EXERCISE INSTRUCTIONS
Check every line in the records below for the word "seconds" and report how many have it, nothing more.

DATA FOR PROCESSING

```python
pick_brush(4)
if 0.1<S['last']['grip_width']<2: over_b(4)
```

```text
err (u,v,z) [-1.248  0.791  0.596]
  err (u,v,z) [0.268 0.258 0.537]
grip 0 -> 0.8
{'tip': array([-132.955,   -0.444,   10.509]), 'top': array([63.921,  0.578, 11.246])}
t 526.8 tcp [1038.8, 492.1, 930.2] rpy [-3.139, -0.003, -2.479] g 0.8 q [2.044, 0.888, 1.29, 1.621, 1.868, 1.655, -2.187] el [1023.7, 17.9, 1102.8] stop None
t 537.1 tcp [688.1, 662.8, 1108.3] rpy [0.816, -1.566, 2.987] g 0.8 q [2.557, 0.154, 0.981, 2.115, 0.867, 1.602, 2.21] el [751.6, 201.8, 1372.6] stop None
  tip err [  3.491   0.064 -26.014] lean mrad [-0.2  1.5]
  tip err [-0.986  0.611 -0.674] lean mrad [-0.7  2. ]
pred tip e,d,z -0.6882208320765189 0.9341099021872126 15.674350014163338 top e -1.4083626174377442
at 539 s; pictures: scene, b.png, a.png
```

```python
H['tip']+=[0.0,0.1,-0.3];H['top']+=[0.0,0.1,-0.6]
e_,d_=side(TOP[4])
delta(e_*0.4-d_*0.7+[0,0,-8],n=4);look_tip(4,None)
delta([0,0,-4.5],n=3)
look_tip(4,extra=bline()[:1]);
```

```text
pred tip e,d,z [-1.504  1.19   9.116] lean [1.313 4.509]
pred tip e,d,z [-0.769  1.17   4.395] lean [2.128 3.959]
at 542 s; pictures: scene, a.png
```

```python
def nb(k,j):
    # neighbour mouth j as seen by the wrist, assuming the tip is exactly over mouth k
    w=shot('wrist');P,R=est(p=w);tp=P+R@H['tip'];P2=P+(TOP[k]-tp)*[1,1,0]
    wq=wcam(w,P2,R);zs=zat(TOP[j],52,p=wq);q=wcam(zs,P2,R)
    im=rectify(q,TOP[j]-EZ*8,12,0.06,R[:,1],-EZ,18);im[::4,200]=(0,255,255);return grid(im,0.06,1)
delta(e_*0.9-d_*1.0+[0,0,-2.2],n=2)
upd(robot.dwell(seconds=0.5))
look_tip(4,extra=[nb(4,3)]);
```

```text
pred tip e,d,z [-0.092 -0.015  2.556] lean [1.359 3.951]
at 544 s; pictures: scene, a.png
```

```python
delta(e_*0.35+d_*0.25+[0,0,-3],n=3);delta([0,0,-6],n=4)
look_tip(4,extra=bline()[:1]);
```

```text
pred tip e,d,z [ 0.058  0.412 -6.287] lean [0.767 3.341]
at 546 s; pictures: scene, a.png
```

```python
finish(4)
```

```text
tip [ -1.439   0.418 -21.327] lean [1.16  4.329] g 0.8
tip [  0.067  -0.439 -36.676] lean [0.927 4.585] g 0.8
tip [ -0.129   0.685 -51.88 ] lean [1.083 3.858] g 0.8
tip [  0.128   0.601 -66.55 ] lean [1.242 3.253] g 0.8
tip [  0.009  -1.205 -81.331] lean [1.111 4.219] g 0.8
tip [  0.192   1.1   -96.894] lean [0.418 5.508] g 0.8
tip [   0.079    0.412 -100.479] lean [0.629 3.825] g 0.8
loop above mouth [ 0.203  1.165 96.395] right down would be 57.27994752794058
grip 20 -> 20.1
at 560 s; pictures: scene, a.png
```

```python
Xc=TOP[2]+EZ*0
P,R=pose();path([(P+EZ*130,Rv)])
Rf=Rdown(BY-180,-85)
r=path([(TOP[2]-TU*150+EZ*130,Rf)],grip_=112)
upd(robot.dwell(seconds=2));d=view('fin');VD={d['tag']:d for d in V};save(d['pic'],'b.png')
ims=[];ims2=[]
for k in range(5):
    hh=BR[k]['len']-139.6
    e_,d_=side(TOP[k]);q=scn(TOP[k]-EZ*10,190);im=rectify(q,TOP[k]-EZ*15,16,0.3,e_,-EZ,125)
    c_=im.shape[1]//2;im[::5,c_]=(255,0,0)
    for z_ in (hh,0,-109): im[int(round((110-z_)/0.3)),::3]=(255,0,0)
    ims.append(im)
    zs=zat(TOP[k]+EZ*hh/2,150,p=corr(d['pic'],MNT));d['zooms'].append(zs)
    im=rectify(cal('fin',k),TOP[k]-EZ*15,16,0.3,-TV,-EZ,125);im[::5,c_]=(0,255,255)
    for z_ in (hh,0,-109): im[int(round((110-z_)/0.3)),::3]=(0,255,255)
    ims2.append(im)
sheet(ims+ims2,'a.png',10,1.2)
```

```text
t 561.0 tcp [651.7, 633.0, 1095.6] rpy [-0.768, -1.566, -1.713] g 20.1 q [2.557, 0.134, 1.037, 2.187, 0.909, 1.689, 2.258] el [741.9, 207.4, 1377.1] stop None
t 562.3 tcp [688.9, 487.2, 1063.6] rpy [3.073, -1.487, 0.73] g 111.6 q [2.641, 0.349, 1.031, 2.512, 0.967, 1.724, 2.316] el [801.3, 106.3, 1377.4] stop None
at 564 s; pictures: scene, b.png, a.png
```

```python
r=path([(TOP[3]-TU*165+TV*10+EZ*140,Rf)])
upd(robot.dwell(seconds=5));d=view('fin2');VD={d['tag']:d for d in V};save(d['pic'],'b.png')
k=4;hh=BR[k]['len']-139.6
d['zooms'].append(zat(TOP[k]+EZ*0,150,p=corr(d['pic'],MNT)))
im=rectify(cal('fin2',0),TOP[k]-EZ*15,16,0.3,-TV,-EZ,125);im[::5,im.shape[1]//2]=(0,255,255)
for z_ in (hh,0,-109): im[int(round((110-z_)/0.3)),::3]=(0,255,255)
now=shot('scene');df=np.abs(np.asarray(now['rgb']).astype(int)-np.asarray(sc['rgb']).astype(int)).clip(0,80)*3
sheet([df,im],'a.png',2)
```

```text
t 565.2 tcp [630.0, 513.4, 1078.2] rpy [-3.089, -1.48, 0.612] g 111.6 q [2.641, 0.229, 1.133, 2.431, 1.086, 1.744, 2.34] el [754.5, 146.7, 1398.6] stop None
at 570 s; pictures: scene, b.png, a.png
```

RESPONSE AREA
3